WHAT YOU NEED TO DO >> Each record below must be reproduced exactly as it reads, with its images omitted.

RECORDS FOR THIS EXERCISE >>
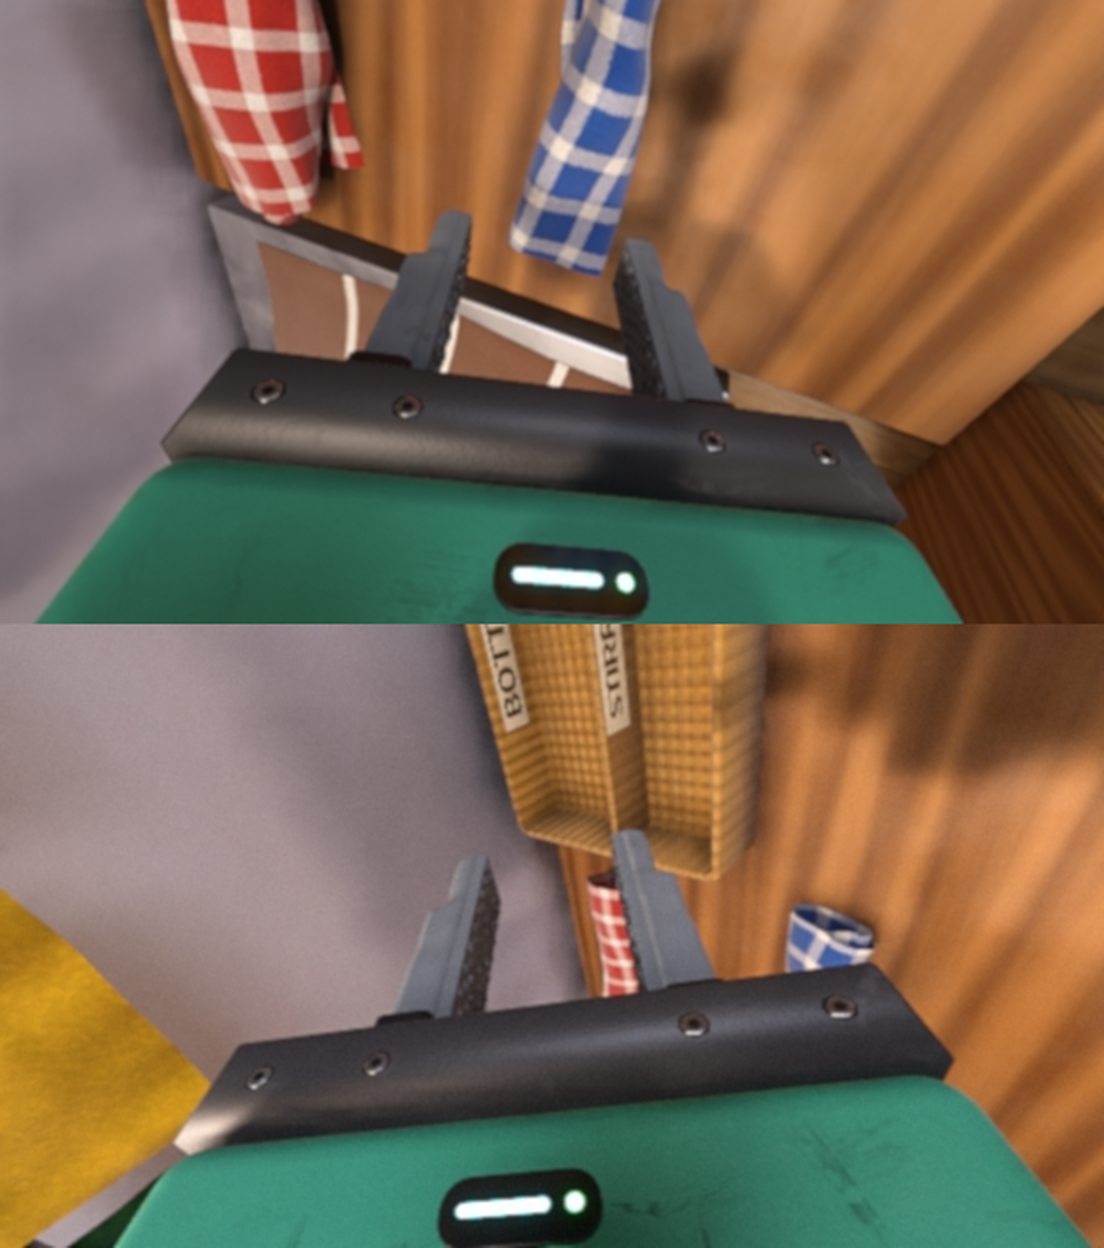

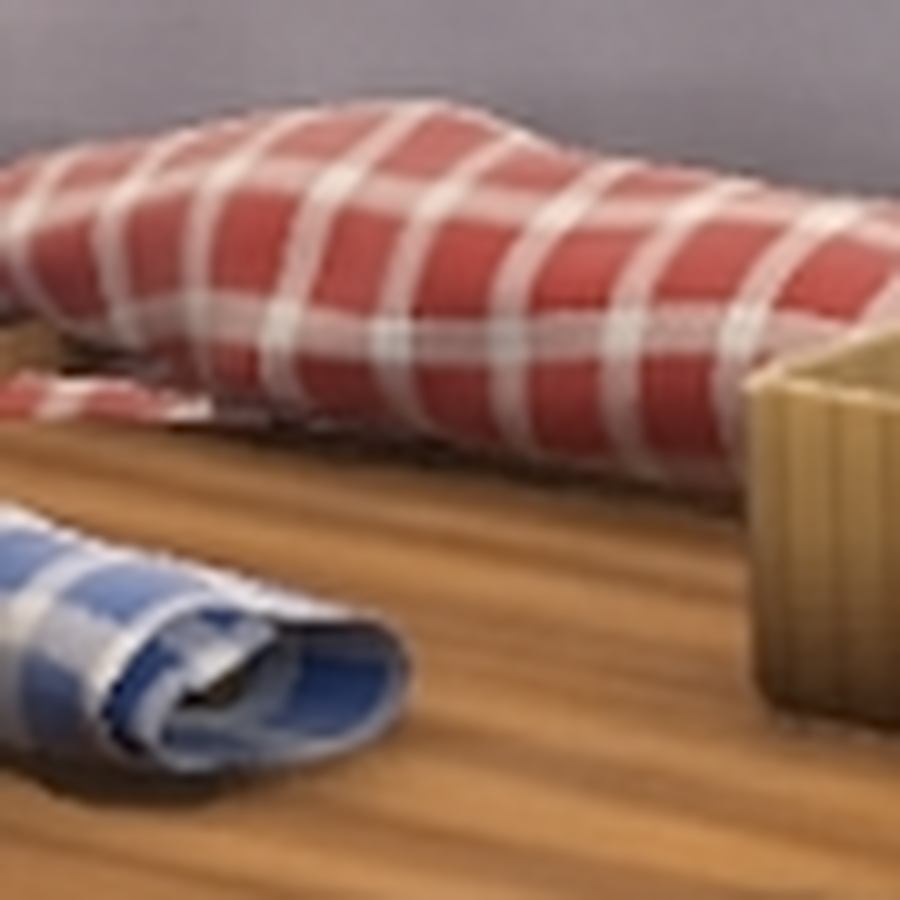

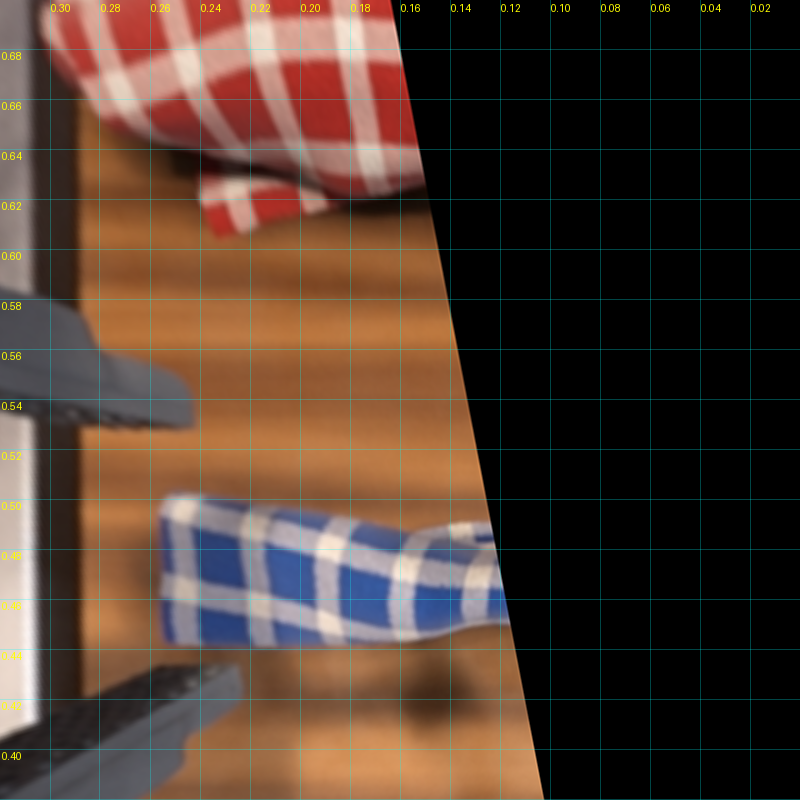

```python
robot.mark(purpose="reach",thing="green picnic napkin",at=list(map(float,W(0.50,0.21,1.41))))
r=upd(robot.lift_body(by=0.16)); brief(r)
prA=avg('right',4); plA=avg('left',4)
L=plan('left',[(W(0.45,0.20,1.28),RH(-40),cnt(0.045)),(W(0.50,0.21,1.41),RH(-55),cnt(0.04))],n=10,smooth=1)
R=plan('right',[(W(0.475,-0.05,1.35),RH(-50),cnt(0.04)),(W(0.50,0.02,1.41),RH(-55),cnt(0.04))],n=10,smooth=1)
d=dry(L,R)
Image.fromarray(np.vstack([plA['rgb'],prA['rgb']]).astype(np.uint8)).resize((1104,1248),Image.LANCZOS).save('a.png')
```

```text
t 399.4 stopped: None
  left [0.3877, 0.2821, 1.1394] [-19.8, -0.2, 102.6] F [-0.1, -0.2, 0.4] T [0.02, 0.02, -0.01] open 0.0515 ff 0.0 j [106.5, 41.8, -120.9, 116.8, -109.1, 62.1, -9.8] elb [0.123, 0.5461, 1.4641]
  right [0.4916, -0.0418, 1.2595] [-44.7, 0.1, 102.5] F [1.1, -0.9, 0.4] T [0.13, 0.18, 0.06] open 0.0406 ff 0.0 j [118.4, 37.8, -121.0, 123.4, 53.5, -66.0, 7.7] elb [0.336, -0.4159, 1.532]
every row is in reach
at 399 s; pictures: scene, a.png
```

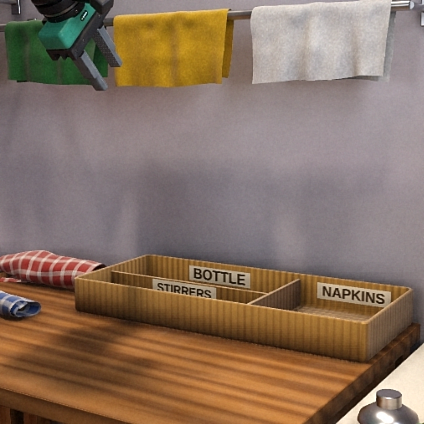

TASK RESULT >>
```python
robot.mark(purpose="reach",thing="green picnic napkin",at=list(map(float,W(0.50,0.21,1.41))))
r=upd(robot.lift_body(by=0.16)); brief(r)
prA=avg('right',4); plA=avg('left',4)
L=plan('left',[(W(0.45,0.20,1.28),RH(-40),cnt(0.045)),(W(0.50,0.21,1.41),RH(-55),cnt(0.04))],n=10,smooth=1)
R=plan('right',[(W(0.475,-0.05,1.35),RH(-50),cnt(0.04)),(W(0.50,0.02,1.41),RH(-55),cnt(0.04))],n=10,smooth=1)
d=dry(L,R)
Image.fromarray(np.vstack([plA['rgb'],prA['rgb']]).astype(np.uint8)).resize((1104,1248),Image.LANCZOS).save('a.png')
```

```text
t 399.4 stopped: None
  left [0.3877, 0.2821, 1.1394] [-19.8, -0.2, 102.6] F [-0.1, -0.2, 0.4] T [0.02, 0.02, -0.01] open 0.0515 ff 0.0 j [106.5, 41.8, -120.9, 116.8, -109.1, 62.1, -9.8] elb [0.123, 0.5461, 1.4641]
  right [0.4916, -0.0418, 1.2595] [-44.7, 0.1, 102.5] F [1.1, -0.9, 0.4] T [0.13, 0.18, 0.06] open 0.0406 ff 0.0 j [118.4, 37.8, -121.0, 123.4, 53.5, -66.0, 7.7] elb [0.336, -0.4159, 1.532]
every row is in reach
at 399 s; pictures: scene, a.png
```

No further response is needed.